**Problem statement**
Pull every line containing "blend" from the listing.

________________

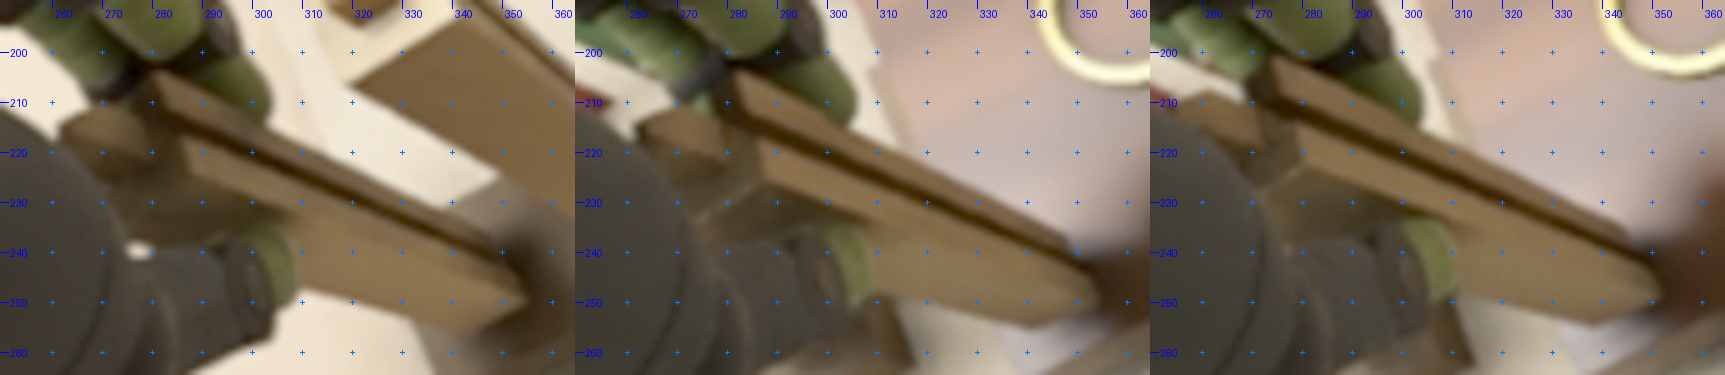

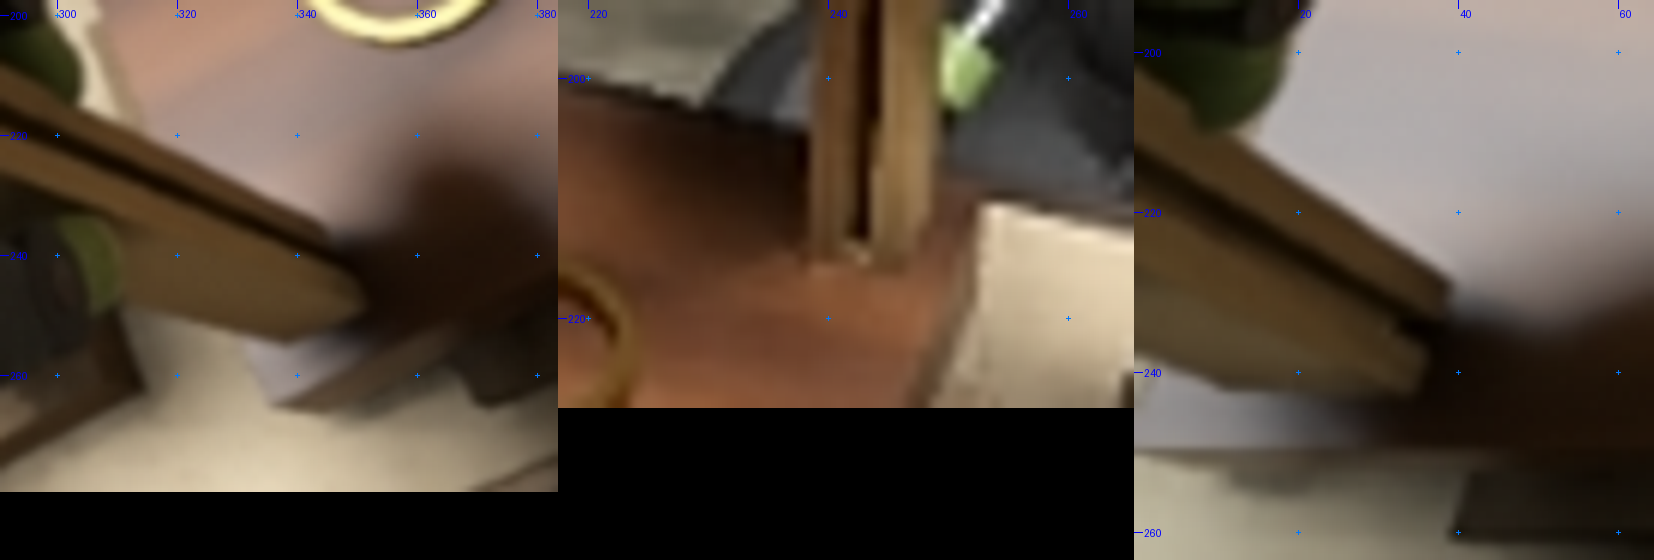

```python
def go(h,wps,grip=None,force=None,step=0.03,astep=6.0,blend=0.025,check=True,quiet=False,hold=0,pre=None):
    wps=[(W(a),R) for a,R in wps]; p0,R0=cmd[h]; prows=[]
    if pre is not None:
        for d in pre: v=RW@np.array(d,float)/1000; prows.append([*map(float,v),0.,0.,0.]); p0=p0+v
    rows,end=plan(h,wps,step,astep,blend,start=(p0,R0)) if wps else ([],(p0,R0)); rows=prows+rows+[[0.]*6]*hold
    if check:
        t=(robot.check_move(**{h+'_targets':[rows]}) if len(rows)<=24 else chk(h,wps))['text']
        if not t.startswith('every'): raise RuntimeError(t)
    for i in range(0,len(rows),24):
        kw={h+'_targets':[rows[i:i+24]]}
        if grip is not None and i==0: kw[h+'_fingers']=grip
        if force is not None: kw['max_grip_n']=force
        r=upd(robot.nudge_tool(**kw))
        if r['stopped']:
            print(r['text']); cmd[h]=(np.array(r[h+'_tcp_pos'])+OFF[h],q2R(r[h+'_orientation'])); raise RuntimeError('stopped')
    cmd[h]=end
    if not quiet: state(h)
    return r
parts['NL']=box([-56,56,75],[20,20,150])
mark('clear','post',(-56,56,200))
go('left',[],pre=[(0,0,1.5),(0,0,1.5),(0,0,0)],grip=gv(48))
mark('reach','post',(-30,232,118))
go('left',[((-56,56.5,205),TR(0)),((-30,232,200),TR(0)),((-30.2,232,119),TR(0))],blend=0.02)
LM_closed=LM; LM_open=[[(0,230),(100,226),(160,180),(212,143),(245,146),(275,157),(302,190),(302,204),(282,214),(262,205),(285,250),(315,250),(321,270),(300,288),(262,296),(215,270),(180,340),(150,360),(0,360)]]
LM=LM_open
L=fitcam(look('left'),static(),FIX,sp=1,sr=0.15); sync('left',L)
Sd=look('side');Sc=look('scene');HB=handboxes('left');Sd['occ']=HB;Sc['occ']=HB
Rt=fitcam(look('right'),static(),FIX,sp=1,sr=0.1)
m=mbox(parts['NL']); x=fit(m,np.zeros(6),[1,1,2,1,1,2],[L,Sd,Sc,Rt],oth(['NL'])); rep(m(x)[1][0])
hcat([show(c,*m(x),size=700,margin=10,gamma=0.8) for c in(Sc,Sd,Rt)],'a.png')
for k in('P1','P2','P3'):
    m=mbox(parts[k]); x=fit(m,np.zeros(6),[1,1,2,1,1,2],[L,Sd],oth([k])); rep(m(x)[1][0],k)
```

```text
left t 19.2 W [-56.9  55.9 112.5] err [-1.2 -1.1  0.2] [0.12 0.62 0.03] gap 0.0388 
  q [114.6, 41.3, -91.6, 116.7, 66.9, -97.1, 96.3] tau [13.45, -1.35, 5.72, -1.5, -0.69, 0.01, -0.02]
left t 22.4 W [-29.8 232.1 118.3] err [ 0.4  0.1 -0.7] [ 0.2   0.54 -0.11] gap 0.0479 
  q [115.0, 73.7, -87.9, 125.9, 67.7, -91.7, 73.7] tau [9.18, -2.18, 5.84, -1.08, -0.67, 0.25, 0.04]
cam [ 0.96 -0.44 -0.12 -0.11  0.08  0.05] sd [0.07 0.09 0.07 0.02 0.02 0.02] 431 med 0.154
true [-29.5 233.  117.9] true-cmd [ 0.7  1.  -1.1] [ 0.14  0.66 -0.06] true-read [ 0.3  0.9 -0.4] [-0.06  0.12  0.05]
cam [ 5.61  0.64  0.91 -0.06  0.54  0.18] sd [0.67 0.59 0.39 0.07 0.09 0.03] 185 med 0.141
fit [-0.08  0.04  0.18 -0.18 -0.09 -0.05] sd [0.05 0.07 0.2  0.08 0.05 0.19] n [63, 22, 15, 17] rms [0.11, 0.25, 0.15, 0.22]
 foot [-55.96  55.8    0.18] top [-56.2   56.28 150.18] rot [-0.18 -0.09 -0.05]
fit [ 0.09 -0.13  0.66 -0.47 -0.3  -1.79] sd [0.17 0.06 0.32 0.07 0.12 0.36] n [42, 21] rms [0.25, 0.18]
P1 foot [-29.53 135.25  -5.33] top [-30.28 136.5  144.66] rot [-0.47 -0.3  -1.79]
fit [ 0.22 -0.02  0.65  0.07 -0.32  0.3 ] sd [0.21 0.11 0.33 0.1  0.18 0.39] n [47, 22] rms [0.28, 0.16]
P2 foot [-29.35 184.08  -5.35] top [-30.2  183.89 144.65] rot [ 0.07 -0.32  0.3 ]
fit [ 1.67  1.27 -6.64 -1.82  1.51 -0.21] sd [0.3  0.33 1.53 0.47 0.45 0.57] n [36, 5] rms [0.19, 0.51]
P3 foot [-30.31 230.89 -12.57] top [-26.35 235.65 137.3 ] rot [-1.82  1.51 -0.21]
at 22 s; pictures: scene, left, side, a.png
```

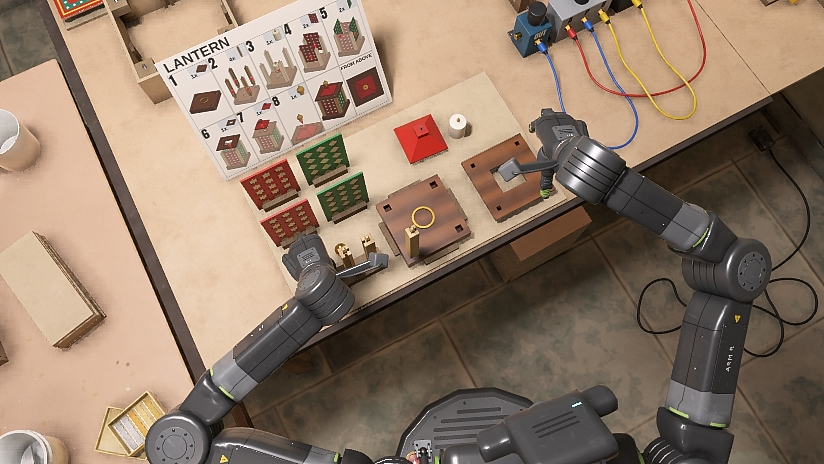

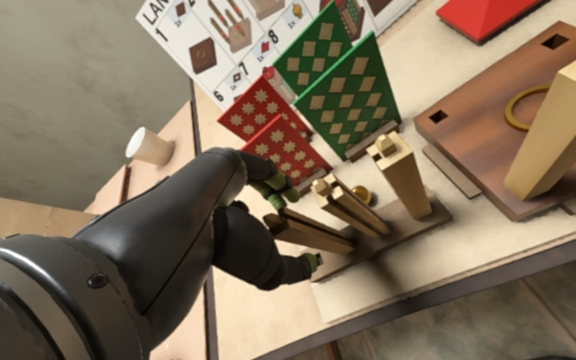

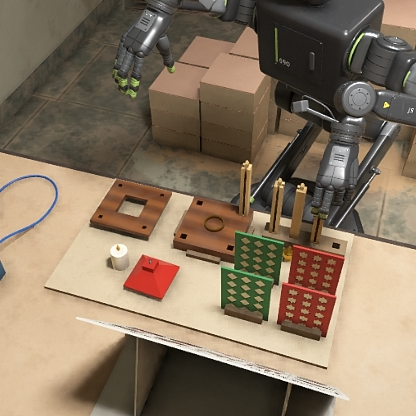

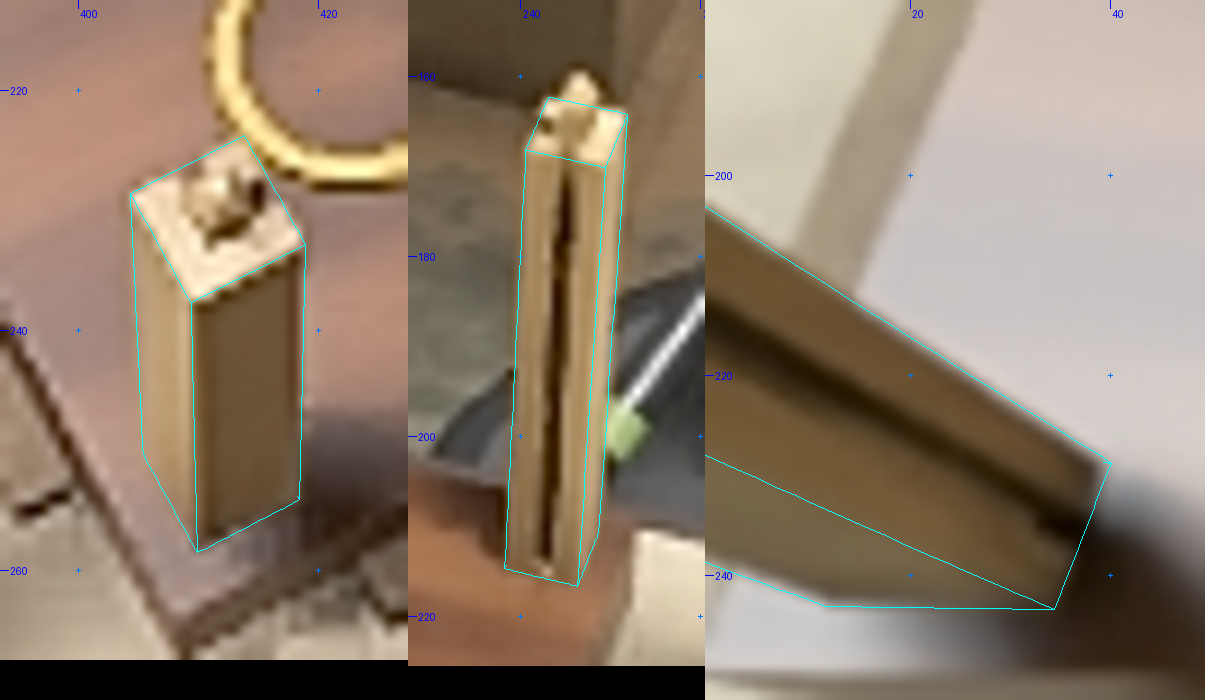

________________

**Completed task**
def go(h,wps,grip=None,force=None,step=0.03,astep=6.0,blend=0.025,check=True,quiet=False,hold=0,pre=None):
    rows,end=plan(h,wps,step,astep,blend,start=(p0,R0)) if wps else ([],(p0,R0)); rows=prows+rows+[[0.]*6]*hold
go('left',[((-56,56.5,205),TR(0)),((-30,232,200),TR(0)),((-30.2,232,119),TR(0))],blend=0.02)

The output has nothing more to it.